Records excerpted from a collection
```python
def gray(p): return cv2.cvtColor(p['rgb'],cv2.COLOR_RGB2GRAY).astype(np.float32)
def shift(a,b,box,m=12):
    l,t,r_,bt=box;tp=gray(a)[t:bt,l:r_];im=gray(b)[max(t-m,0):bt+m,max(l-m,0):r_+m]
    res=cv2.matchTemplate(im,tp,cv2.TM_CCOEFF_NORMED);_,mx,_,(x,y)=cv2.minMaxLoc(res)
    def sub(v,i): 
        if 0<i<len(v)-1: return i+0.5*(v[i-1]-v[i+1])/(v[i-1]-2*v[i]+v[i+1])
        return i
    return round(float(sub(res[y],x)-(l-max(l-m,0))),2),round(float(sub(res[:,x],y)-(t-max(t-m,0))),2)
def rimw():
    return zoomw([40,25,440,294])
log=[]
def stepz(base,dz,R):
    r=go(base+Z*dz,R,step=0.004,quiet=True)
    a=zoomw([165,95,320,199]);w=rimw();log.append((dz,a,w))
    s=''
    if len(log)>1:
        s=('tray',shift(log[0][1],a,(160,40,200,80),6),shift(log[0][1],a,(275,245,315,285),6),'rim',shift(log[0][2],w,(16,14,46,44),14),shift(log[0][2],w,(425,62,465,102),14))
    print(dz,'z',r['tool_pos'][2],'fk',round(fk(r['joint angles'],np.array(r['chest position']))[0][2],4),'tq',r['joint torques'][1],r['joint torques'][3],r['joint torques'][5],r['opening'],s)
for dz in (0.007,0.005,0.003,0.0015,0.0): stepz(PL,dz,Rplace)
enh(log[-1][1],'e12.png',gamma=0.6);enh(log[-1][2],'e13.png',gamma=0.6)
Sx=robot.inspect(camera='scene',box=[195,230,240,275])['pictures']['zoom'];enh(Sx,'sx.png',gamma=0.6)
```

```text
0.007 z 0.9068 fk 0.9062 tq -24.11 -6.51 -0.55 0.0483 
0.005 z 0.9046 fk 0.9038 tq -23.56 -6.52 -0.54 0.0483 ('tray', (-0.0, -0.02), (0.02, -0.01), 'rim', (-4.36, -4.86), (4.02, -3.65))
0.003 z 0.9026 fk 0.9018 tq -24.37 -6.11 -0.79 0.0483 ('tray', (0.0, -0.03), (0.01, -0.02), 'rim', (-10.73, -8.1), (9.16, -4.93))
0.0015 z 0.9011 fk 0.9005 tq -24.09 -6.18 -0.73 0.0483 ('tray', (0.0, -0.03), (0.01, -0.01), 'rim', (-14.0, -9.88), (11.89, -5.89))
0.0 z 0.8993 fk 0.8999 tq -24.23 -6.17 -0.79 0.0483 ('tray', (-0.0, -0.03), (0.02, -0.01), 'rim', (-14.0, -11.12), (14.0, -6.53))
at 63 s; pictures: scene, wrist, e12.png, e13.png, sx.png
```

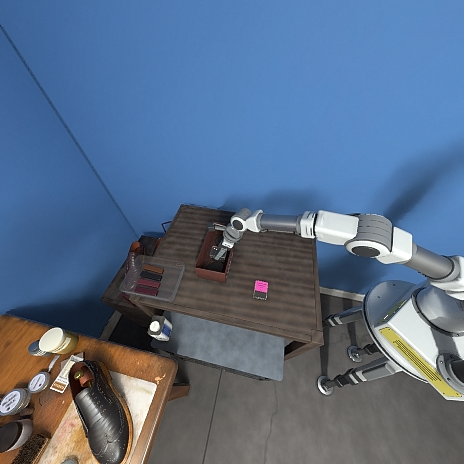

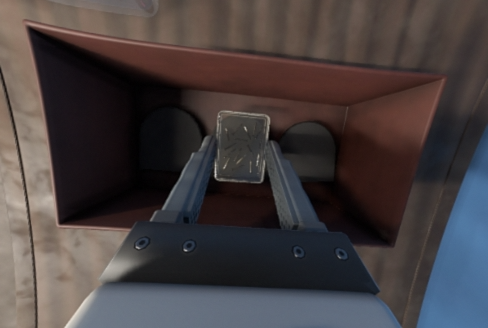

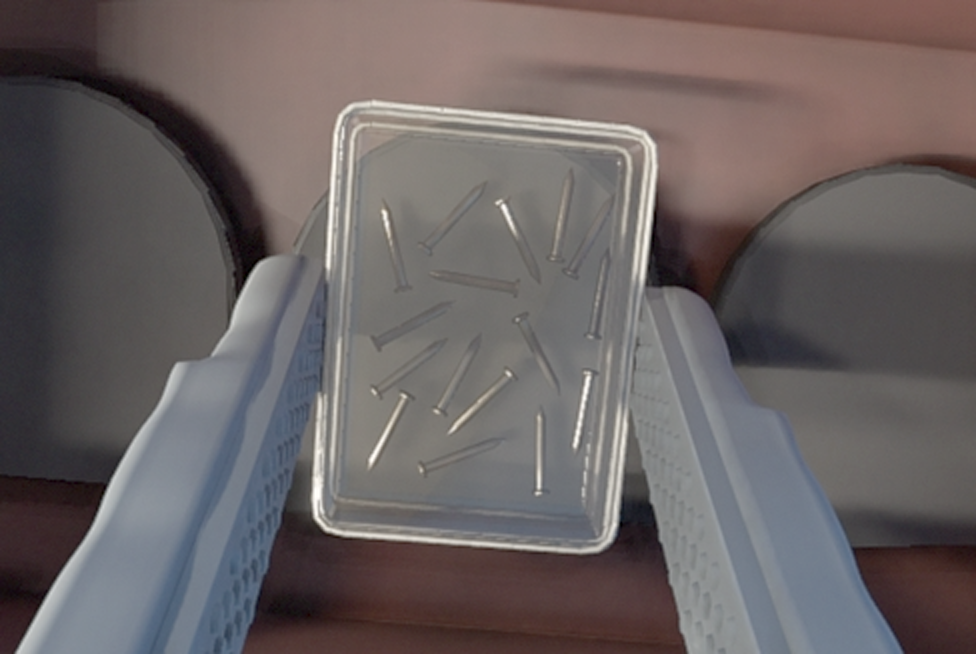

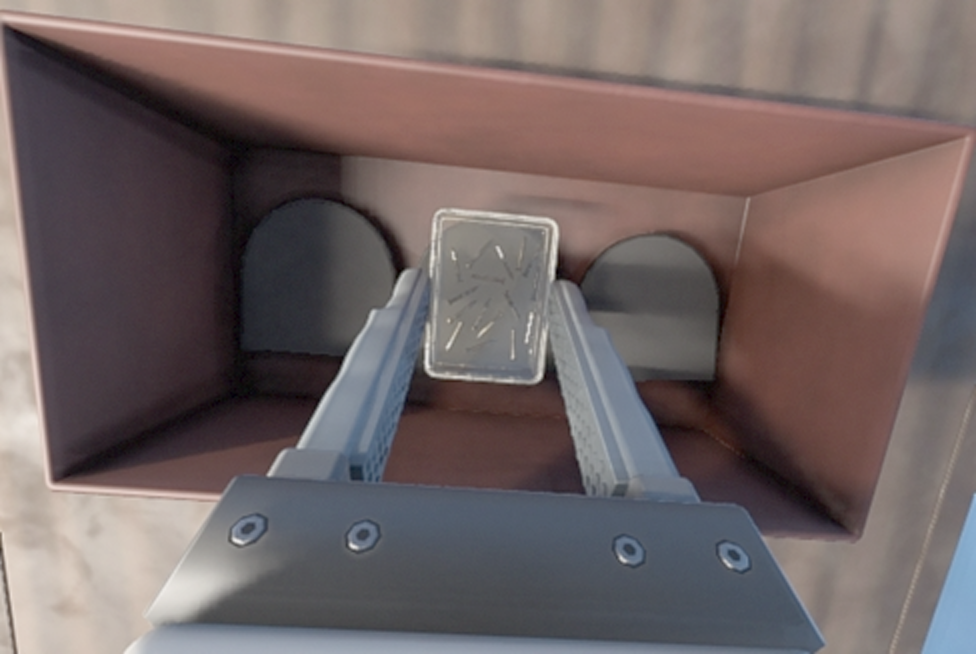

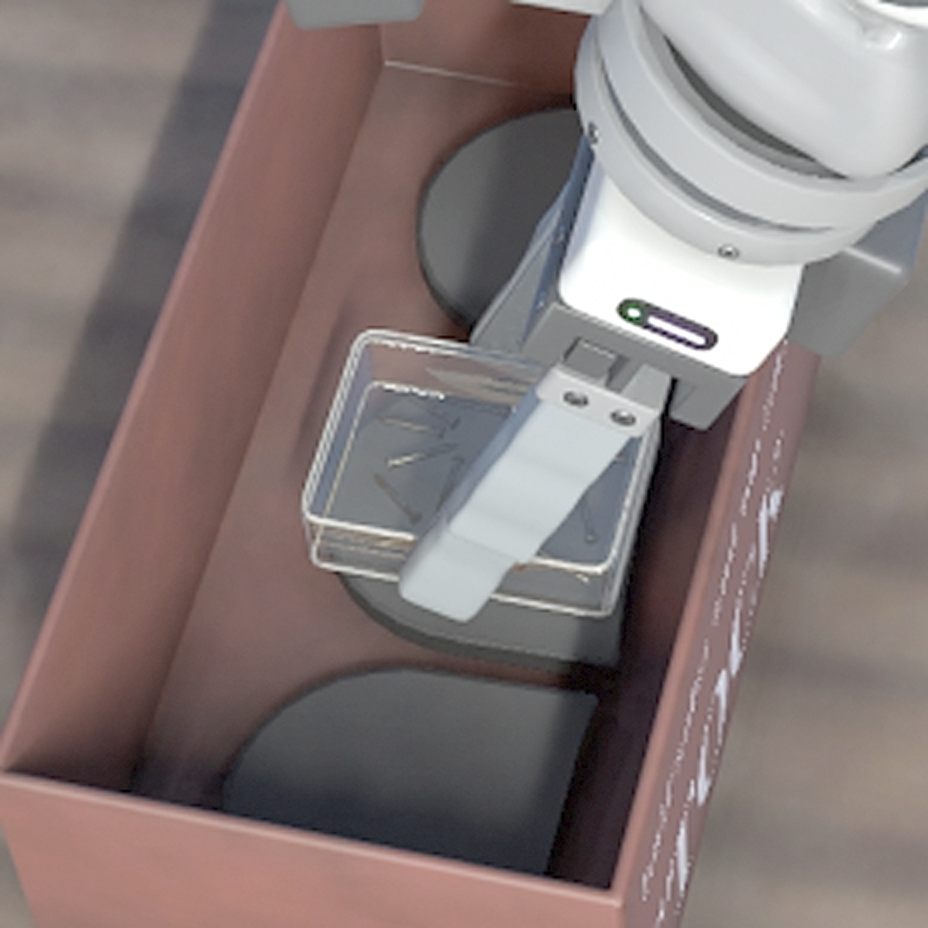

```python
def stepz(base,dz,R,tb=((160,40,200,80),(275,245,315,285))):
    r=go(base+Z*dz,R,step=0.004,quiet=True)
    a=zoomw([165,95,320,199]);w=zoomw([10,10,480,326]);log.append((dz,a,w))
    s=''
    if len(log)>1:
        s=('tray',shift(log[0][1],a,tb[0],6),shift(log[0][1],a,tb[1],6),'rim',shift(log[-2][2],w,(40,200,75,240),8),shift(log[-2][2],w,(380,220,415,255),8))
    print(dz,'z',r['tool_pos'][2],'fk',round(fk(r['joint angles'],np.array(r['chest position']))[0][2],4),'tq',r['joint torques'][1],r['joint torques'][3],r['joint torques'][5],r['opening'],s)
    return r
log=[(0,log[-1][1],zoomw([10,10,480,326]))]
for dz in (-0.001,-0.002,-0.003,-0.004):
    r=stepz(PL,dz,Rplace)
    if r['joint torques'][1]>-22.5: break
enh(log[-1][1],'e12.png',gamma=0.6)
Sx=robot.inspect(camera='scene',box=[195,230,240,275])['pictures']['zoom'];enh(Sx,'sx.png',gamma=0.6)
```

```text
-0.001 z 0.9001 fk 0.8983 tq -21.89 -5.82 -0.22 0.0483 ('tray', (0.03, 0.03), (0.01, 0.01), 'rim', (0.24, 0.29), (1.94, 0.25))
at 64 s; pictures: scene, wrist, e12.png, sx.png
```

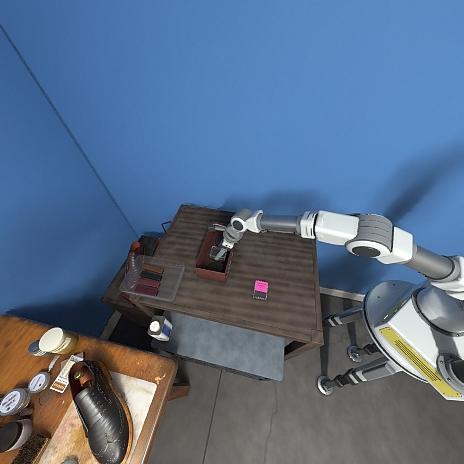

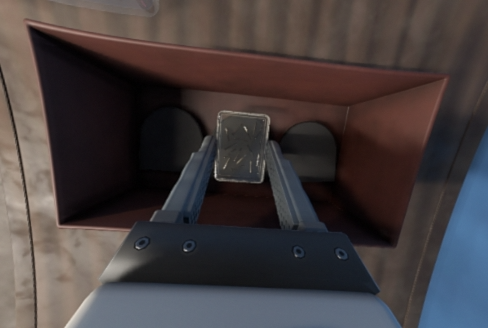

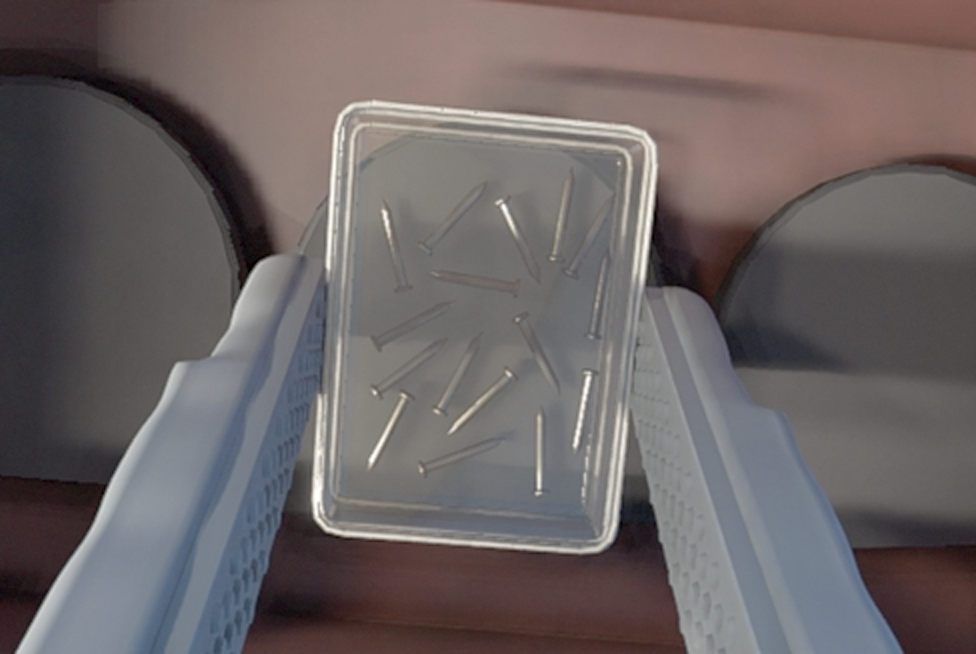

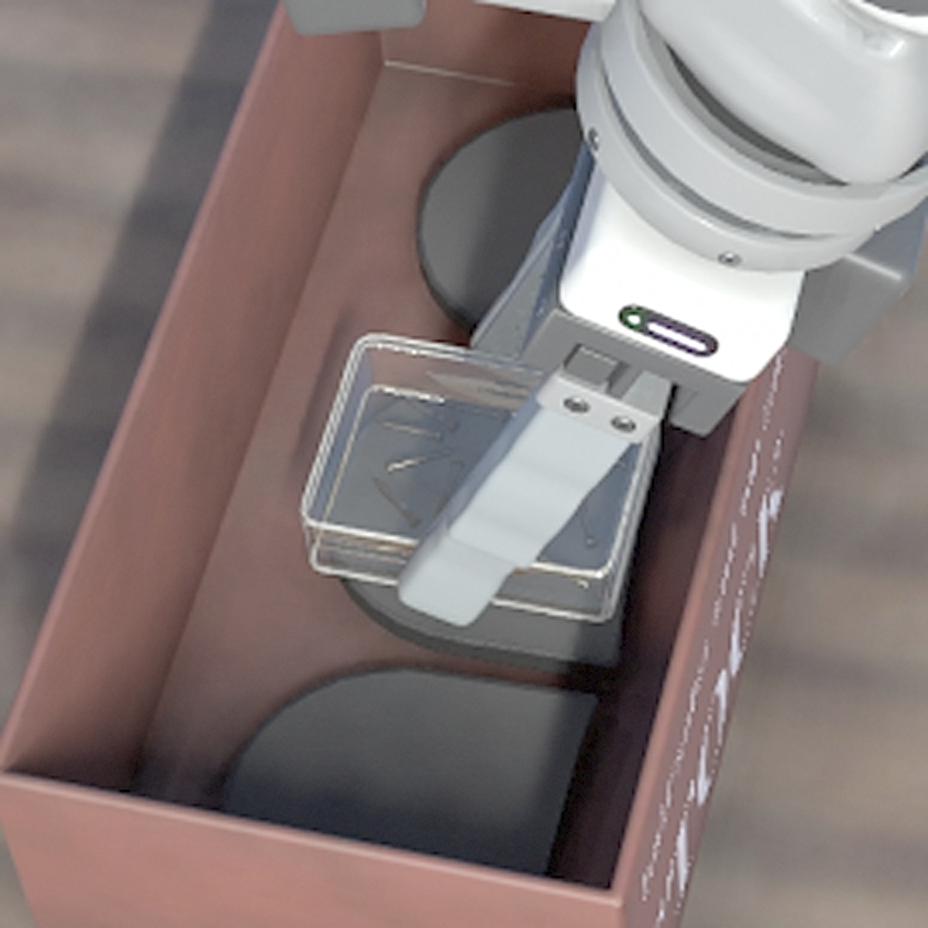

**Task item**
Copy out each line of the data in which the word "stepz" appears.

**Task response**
def stepz(base,dz,R):
for dz in (0.007,0.005,0.003,0.0015,0.0): stepz(PL,dz,Rplace)
def stepz(base,dz,R,tb=((160,40,200,80),(275,245,315,285))):
    r=stepz(PL,dz,Rplace)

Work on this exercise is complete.